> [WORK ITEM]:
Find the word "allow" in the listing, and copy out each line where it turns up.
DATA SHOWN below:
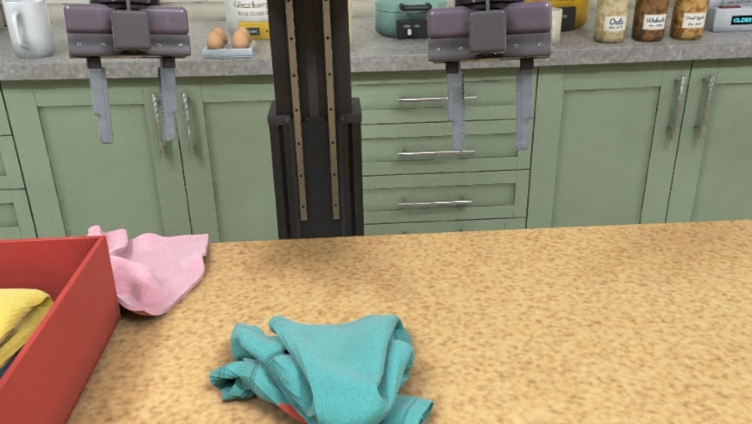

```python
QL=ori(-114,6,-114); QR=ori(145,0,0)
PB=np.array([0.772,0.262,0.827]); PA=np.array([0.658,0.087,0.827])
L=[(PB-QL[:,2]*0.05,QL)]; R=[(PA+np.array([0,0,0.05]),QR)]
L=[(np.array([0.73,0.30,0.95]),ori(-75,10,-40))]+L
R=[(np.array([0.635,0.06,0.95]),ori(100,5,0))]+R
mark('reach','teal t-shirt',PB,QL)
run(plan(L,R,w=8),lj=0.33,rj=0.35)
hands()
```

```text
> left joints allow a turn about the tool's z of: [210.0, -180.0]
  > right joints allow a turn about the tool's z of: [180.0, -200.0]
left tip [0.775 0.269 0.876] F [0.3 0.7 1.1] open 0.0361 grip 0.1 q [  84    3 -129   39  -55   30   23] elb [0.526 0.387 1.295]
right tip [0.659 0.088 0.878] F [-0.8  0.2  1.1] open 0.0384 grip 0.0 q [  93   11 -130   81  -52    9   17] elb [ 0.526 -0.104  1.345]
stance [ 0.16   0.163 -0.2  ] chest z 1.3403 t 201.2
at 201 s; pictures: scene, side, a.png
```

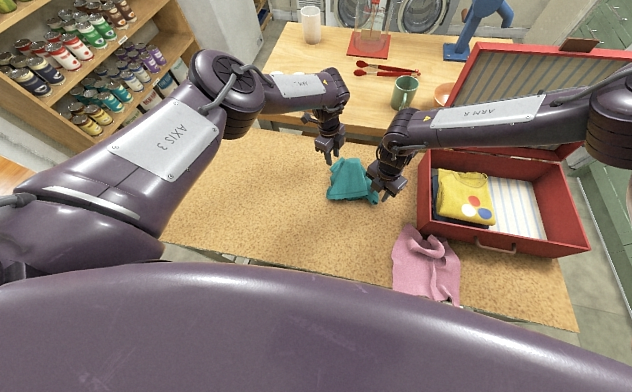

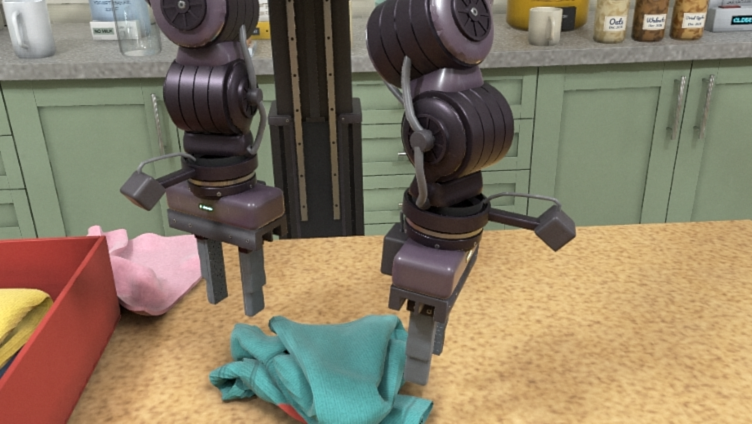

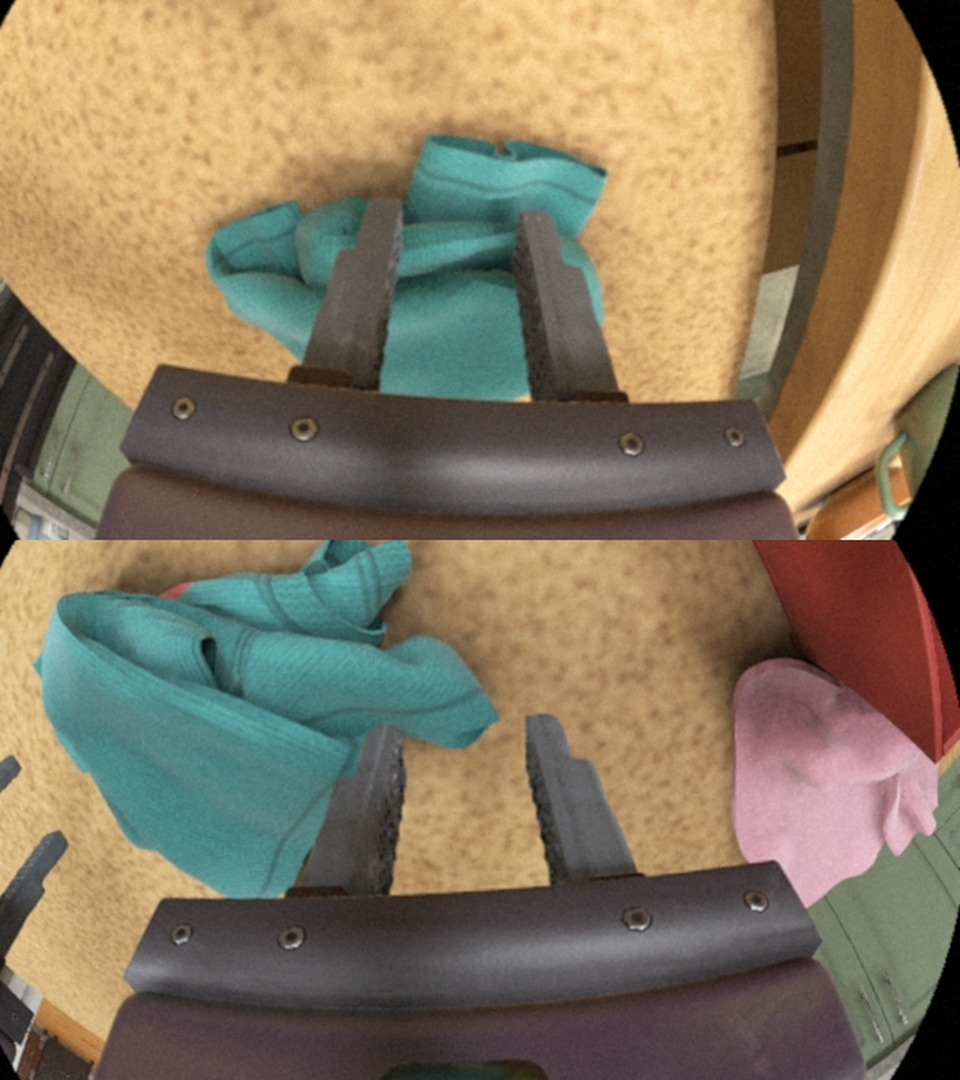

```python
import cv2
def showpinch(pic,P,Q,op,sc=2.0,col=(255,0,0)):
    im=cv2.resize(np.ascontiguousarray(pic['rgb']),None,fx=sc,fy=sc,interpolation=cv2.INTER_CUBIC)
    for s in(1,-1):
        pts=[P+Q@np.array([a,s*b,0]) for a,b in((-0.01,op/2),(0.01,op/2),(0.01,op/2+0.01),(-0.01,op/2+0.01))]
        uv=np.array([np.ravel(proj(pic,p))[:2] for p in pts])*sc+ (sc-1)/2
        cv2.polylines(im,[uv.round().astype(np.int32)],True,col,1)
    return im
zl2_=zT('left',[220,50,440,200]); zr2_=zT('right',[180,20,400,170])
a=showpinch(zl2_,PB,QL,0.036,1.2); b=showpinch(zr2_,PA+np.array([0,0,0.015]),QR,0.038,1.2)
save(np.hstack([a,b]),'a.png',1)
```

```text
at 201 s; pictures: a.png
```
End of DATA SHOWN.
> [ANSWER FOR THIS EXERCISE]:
> left joints allow a turn about the tool's z of: [210.0, -180.0]
  > right joints allow a turn about the tool's z of: [180.0, -200.0]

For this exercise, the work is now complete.